Akin observes this same kind of stubborn faith when his mother dies. His brother-in-law, Henry, an outsider who has made a furious effort to learn the language and culture, insists on digging the grave the traditional way, by hand. Once all the on-lookers have disappeared, Akin, who has put in a token effort, persuades Henry to call in some contractors to finish the job. Henry agrees, but insists they tell his wife (Akin’s sister) that he personally dug the grave:
‘OK, we’ll tell her you dug the grave.’ It’s the truth - stretched, but still true. Besides, what would be left of love without truth stretched beyond its limits, without those better versions of ourselves that we present as the only ones that exist? (87)
What compels someone to immerse themselves in these little rituals of desperation? To sustain obvious mistruths against the risk of public shame? Love sometimes needs this kind of blind faith to survive. The unbending, reciprocal belief in the justice and loyalty of our closest companion keeps hope alive in our darkest hours. That is what allows Akinyele and Yejide to preserve their marriage where the squabbling step-mothers, unable to rise above the passions and jealousies of polygamy, could not.
When Yejide finally gives birth the child dies of sickle cell disease. Her second child, Rotimi (“Stay With Me”), has the same disease. During a bad flare-up, Yejide becomes convinced that Rotimi is going to die and abandons the family. They only reunite years later on the occasion of a funeral. Rotimi, now a teenager, is alive:
Yejide, every day since I sent you an invitation to this funeral, I have worried about how this moment will play out. Timi has told me several times that it will be all right. But what does she know? Only enough to think that there is still a chance that the three of us will become a happy family. I should know better - do know better - but with you I can never let go of hope. (289)
Rotimi survived thanks to Akinyele’s bravery: he carried her to the hospital amid the Jos riots. And in the years afterwards, he raised his daughter alone, patiently awaiting the day Yejide would return. It’s hard to imagine someone being able to do this, save through the kind of blind faith that love inspires.
Stay With Me has a fast, exciting plot. It is set amid a backdrop of political turbulence in Nigeria. The upheavals are used to advance time in the story, but they also index the most important moments of the characters’ lives, such as the protest where they fell in love.
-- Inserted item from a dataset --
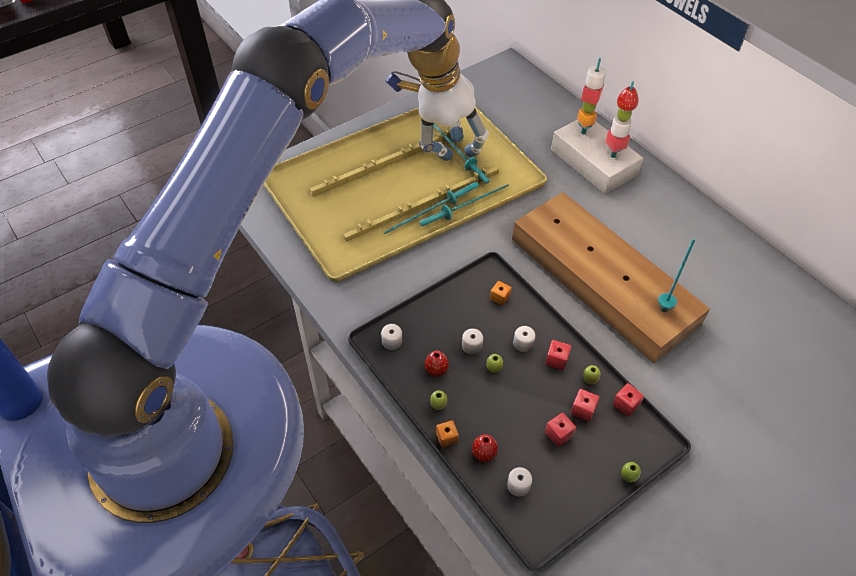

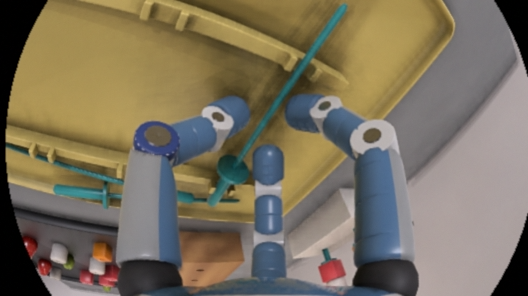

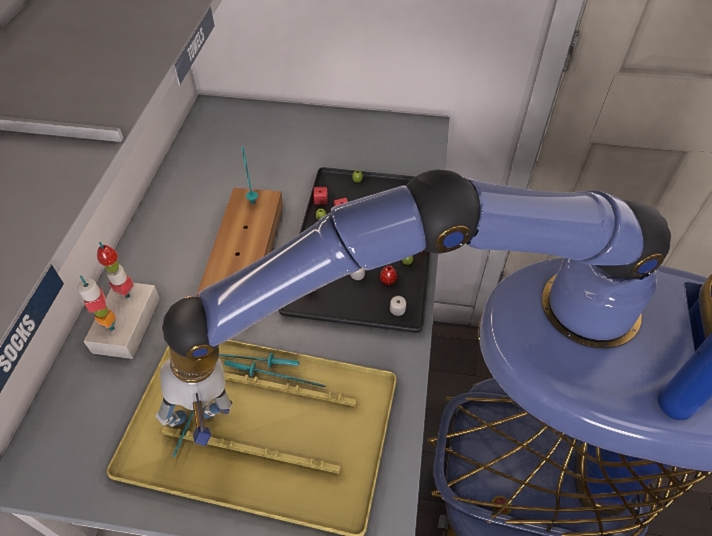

The writing is not always good enough to veer away from melodrama. Fortunately, there are enough shocking plot twists to pull you through to the end (and if you think this review will spoil that—don’t worry, it doesn’t).
There isn’t always chemistry between Akinyele and Yejide. They only seem to fall in love because they happened to survive the same student protest. Most of their life—what we see in the book—is taken up with trying to meet the demands of their families. But if you treat their relationship as only having a chance to develop when they are free of these demands, when they are finally re-united at the end of the book, it makes a lot more sense.
Desperate acts of love by both Akin and Yejide hold their frail marriage together: when the expectations of family threaten to push them away, Yejide’s determination to have a child—despite her public embarrassments—keeps them together; and when Yejide, grief-stricken with the inevitable death of Rotimi, abandons the family, Akin’s patience offers her a way back.
They both have something of the blind faith that love demands. It is not always rational or explicable, but it nonetheless enables us to summon courage in the hours we truly need it. Even as Nigeria convulses in the background, suffering to the endless cycle of coup and counter-coup, even if the streets are burning and the cities are filled with the corpses of protestors, Akinyele and Yejide, at least, manage to build a sanctuary and find peace and happiness within.